Lorentz Force and right hand rule

1. Nov 10, 2013

Edira

1. The problem statement, all variables and given/known data

> Figure 1:
>
> A spool is hung on a spring. A part of the coil hangs in front of a
> homogeneous magnetic field. The coil is incorporated in an electrical
> circuit. See Figure 1.
>
> the coil KLMN has a rectangle shape, has a height of 10.0 cm, a width
> of 8.0 cm, and has 200 windings of which two are shown in Figure 1.
>
> The electrical circuit comprises a power supply, a sliding resistance
> and the coil, connected in the manner shown in Figure 1
>
>
> The distance between the bottom of the coil and the borders of the
> magnetic field is referred to as y. See Figure 1. If the power source
> is not yet connected, y is equal to 5.0 cm. The voltage source will
> now be connected, so that the spring will be stretched further and a
> Lorentz force will be exerted. The current in the coil can be changed
> by chaging the resistance. If there is a larger current, the spring
> will stretch more.

A.When calculating the LorentzForce : Fl=N*B*I*l Is the length (l) 8cm or 10cm? And why?
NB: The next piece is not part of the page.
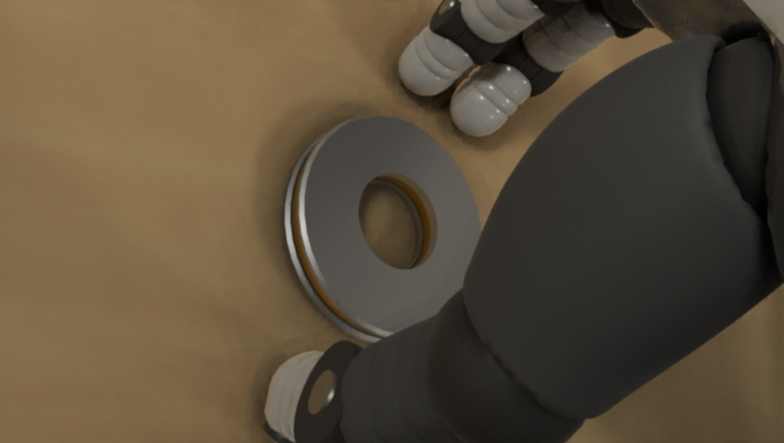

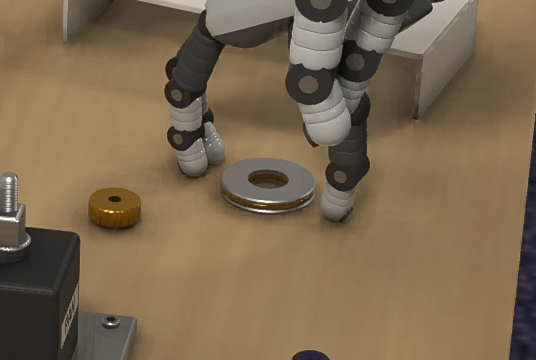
B. If the value of the current intensity is at a certain value, the coil length does not appear to increase any further with an increase in the current intensity.

Why is this the case when y=10 cm and how to apply the righthandrule in here?

2. Relevant equations
Fl=N*B*I*l
righthandrule

3. The attempt at a solution
A. I don't know why it should be 8cm...

I think 10cm, is because the height of the coil. But I don't see why it should be ten, because when there is no current y is already 5. And I don't see how you can use the righthandrule to show that the coil is going upward after y=10cm.

2. Nov 11, 2013

Basic_Physics

The current is up in the KL section of the coil, down in the MN section and from left to right in the NK section.

3. Nov 11, 2013

rude man

What is the direction of the force on the horizontal and vertical sections of the coil?

The coil does not go upward at y = 10 cm. It stays at 10 cm.

BTW it's not stated but from the description of the situation it's obvious that the B field points out of the page.

4. Nov 12, 2013

tiny-tim

Hi Edira! Welcome to PF!

it's Laplace force, not Lorentz force!

5. Nov 12, 2013

vanhees71

Why do you say it's Laplace Force? I've never heard about a Laplace force.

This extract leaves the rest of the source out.